From out of the bushes
sometimes someone still unearths
rusted-out arguments
and carries them to the garbage pile.

Those who knew
what was going on here
must make way for
those who know little.
And less than little.
And finally as little as nothing.

In the grass that has overgrown
causes and effects,
someone must be stretched out
blade of grass in his mouth
gazing at the clouds.

Source: Miracle Fair: selected poems of Wisława Szymborska (W. W. Norton and Company Inc., 2001)

Saturday, March 5, 2022

The Way Out

As can be seen from the sidebar listing what Big Frank is currently reading, he is interested in learning more on "How to Overcome Toxic Polarization" in Peter R. Coleman's recent book, The Way Out. From what Big Frank haa read so far this is not a book that lays out a roadmap for how one side or the other triumphs over the other. This is not a manual on how to debate better nor is it a treatise laying out the moral superiority of one side over the other.

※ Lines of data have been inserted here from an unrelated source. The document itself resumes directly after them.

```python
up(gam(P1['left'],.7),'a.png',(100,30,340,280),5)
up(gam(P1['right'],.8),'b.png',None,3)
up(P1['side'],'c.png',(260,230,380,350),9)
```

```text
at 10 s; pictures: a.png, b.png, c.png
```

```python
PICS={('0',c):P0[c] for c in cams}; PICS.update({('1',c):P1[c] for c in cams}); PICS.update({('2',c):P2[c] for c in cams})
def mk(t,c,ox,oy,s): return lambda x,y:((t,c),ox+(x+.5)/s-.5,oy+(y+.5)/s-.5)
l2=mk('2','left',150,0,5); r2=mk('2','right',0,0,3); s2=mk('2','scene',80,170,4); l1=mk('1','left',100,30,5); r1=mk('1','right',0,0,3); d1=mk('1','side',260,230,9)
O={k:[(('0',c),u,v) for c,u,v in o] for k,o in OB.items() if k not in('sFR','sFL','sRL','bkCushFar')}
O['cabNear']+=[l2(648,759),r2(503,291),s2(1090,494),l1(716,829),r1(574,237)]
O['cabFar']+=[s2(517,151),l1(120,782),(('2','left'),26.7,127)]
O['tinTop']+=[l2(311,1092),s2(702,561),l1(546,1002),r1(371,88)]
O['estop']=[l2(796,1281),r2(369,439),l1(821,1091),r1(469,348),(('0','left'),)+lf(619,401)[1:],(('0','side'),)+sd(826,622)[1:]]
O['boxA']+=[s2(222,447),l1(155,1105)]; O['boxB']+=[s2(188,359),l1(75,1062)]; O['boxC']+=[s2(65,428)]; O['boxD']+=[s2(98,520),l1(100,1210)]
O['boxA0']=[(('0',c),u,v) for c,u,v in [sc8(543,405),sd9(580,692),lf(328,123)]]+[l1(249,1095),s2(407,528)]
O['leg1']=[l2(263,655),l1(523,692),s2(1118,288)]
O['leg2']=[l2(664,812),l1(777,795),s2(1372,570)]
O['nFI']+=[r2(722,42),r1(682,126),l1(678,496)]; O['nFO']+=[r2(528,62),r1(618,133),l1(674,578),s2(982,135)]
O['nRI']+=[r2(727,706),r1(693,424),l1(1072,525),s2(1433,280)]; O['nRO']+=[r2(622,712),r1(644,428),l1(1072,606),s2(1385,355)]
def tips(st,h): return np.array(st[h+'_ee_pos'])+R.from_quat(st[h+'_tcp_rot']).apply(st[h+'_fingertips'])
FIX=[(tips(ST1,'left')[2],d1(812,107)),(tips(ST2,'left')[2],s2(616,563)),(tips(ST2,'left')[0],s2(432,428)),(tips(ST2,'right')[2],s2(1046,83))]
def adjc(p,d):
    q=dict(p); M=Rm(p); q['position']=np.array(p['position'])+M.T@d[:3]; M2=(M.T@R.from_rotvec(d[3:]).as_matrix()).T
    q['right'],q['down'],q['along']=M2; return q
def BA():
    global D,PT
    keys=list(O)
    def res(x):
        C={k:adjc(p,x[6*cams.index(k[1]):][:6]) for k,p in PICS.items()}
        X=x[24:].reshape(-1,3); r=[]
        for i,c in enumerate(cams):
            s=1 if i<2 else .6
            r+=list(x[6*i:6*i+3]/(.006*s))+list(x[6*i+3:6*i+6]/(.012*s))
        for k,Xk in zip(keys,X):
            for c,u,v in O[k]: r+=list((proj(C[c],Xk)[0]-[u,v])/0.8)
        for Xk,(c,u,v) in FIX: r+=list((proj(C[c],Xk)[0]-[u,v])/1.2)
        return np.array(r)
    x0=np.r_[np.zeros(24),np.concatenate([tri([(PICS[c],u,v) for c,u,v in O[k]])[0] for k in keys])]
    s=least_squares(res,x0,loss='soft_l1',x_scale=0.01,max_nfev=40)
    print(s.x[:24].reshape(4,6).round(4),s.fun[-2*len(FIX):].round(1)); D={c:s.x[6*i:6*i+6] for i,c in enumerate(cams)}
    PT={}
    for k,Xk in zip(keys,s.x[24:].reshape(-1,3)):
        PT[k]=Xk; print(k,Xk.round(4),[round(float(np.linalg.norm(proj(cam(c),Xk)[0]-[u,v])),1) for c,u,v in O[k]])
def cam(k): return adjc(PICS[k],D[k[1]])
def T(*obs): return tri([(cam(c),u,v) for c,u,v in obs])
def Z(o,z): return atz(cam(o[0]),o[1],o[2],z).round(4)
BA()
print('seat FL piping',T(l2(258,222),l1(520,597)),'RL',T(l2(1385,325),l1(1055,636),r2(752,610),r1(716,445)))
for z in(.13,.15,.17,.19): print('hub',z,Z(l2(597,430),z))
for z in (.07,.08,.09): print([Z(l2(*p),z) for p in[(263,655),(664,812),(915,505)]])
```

Rather it appears, from what Big Frank has read so far to be a book on how the two sides broadly understood to be facing off against each other in the U.S. today could stop thinking of themselves as people in opposition to each other despite differing viewpoints on any number of issues. How does this happen? Perhaps the best method is, according to for example the experiences of pro-choice and anti-abortion groups in Boston, having the experience of being with the opposition, as it were, of learning that the point of opposition between you does not define either of you, and that there is so much more to each of you, more for each of you to share and care about. It reminds me of Emmanuel Levinas' philosophy of The Other wherein he writes that because of the asymmetrical relationship of our relatioship with our neighbour, we have an ethical responsibilit that compels us to respond to him. In this way our humanity is released as the solipsistic all-for-myself becomes a being-for-the-other. In this way we become ethically responsible for our neighbour. Those of us who have taken the time to sit down face-to-face with those on the other side of many issues we feel strongly about (abortion, vaccines, guns, election outcomes, healthcare, etc.) and continue the conversation for some time often find an acceptance of and growing affection for that person/those people who were previously primarily defined as the opposition.